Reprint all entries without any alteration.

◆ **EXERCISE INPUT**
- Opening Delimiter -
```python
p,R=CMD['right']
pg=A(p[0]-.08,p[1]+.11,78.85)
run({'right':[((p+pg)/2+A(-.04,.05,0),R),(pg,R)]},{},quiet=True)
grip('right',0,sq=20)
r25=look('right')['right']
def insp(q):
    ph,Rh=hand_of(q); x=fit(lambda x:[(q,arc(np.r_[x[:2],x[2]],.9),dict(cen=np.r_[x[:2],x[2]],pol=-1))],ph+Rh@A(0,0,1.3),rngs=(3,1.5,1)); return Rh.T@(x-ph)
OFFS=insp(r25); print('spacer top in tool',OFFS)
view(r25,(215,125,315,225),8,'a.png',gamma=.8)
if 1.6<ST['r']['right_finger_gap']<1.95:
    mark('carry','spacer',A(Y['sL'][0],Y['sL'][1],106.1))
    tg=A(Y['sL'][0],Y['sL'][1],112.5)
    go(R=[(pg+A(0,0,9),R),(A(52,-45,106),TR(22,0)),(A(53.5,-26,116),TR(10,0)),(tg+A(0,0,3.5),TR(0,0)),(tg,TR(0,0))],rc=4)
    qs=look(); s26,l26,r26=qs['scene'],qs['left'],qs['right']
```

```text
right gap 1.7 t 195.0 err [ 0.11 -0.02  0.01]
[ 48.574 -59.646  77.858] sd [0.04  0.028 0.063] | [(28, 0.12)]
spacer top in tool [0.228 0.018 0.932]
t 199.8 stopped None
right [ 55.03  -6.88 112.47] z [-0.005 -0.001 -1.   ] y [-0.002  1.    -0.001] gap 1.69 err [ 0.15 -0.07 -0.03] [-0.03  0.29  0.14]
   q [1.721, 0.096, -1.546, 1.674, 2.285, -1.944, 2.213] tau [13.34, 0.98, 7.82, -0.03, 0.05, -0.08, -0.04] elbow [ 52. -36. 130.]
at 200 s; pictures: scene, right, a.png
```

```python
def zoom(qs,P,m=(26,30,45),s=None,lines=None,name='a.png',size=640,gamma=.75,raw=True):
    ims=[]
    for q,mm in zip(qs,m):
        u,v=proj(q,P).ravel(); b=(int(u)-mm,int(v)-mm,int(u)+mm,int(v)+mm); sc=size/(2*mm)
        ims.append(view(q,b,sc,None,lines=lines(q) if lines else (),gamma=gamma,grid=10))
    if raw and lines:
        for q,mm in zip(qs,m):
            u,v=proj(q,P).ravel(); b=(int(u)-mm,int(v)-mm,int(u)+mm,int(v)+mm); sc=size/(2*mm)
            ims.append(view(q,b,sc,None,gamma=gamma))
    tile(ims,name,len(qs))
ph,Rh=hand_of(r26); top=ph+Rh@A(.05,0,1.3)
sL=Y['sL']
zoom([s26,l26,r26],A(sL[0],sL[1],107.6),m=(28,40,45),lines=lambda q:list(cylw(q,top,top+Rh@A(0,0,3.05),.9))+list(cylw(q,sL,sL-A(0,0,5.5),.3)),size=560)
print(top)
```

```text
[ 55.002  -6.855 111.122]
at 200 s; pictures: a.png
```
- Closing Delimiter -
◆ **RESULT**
```python
p,R=CMD['right']
pg=A(p[0]-.08,p[1]+.11,78.85)
run({'right':[((p+pg)/2+A(-.04,.05,0),R),(pg,R)]},{},quiet=True)
grip('right',0,sq=20)
r25=look('right')['right']
def insp(q):
    ph,Rh=hand_of(q); x=fit(lambda x:[(q,arc(np.r_[x[:2],x[2]],.9),dict(cen=np.r_[x[:2],x[2]],pol=-1))],ph+Rh@A(0,0,1.3),rngs=(3,1.5,1)); return Rh.T@(x-ph)
OFFS=insp(r25); print('spacer top in tool',OFFS)
view(r25,(215,125,315,225),8,'a.png',gamma=.8)
if 1.6<ST['r']['right_finger_gap']<1.95:
    mark('carry','spacer',A(Y['sL'][0],Y['sL'][1],106.1))
    tg=A(Y['sL'][0],Y['sL'][1],112.5)
    go(R=[(pg+A(0,0,9),R),(A(52,-45,106),TR(22,0)),(A(53.5,-26,116),TR(10,0)),(tg+A(0,0,3.5),TR(0,0)),(tg,TR(0,0))],rc=4)
    qs=look(); s26,l26,r26=qs['scene'],qs['left'],qs['right']
```

```text
right gap 1.7 t 195.0 err [ 0.11 -0.02  0.01]
[ 48.574 -59.646  77.858] sd [0.04  0.028 0.063] | [(28, 0.12)]
spacer top in tool [0.228 0.018 0.932]
t 199.8 stopped None
right [ 55.03  -6.88 112.47] z [-0.005 -0.001 -1.   ] y [-0.002  1.    -0.001] gap 1.69 err [ 0.15 -0.07 -0.03] [-0.03  0.29  0.14]
   q [1.721, 0.096, -1.546, 1.674, 2.285, -1.944, 2.213] tau [13.34, 0.98, 7.82, -0.03, 0.05, -0.08, -0.04] elbow [ 52. -36. 130.]
at 200 s; pictures: scene, right, a.png
```

```python
def zoom(qs,P,m=(26,30,45),s=None,lines=None,name='a.png',size=640,gamma=.75,raw=True):
    ims=[]
    for q,mm in zip(qs,m):
        u,v=proj(q,P).ravel(); b=(int(u)-mm,int(v)-mm,int(u)+mm,int(v)+mm); sc=size/(2*mm)
        ims.append(view(q,b,sc,None,lines=lines(q) if lines else (),gamma=gamma,grid=10))
    if raw and lines:
        for q,mm in zip(qs,m):
            u,v=proj(q,P).ravel(); b=(int(u)-mm,int(v)-mm,int(u)+mm,int(v)+mm); sc=size/(2*mm)
            ims.append(view(q,b,sc,None,gamma=gamma))
    tile(ims,name,len(qs))
ph,Rh=hand_of(r26); top=ph+Rh@A(.05,0,1.3)
sL=Y['sL']
zoom([s26,l26,r26],A(sL[0],sL[1],107.6),m=(28,40,45),lines=lambda q:list(cylw(q,top,top+Rh@A(0,0,3.05),.9))+list(cylw(q,sL,sL-A(0,0,5.5),.3)),size=560)
print(top)
```

```text
[ 55.002  -6.855 111.122]
at 200 s; pictures: a.png
```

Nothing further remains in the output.